Based on radiocarbon dating of about 30 chicken bones unearthed at the site of an ancient farming village in present-day Ethiopia, the findings shed new light on how domesticated chickens crossed ancient roads—and seas—to reach farms and plates in Africa and, eventually, every other corner of the globe.

“Our study provides the earliest directly dated evidence for the presence of chickens in Africa and points to the significance of Red Sea and East African trade routes in the introduction of the chicken,” says Helina Woldekiros, lead author and a postdoctoral anthropology researcher at Washington University in St. Louis.

chickens 11 10Domestic chicken bones recovered from Mezber include a distal tibiotarsus bone with a cut mark (left) and the shaft of a humerus bone with a human tooth mark (right). (Credit: Courtesy of the International Journal of Osteoarchaeology)

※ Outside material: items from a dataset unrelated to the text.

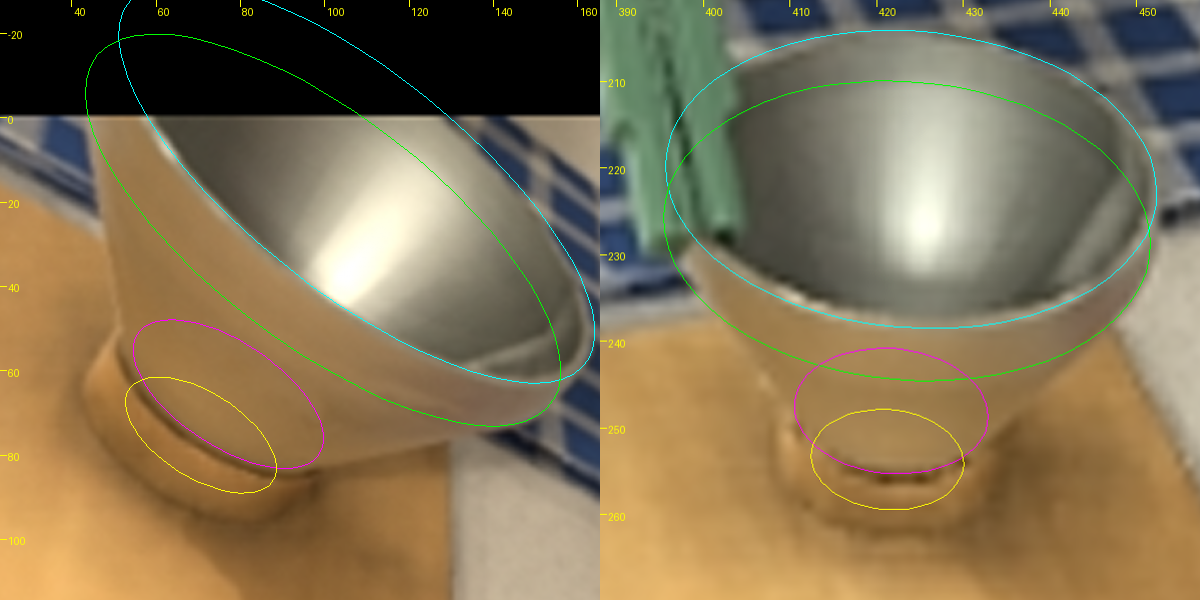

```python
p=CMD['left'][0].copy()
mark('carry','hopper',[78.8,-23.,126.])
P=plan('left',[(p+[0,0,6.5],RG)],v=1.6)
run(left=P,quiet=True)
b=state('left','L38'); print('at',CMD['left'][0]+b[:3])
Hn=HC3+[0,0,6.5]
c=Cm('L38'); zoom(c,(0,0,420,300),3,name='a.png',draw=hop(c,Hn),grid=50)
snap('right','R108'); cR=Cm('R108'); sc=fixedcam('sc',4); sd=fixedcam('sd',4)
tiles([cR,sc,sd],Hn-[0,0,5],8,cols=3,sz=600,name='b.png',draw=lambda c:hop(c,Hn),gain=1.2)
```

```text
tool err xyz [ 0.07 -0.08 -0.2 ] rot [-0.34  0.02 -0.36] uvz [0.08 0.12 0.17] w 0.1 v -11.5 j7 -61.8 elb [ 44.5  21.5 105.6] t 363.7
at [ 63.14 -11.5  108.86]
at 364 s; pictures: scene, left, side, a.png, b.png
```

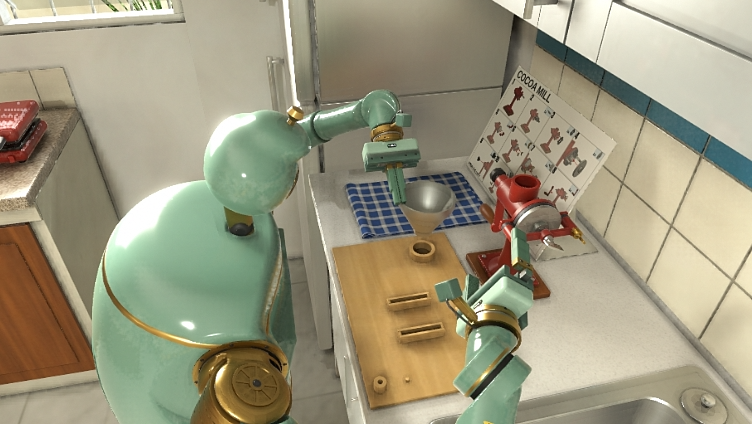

The main wild ancestor of today’s chickens, the red junglefowl Gallus gallus is endemic to sub-Himalayan northern India, southern China, and Southeast Asia, where chickens were first domesticated 6,000-8,000 years ago. Now nearly ubiquitous around the world, the offspring of these first-domesticated chickens are providing modern researchers with valuable clues to ancient agricultural and trade contacts.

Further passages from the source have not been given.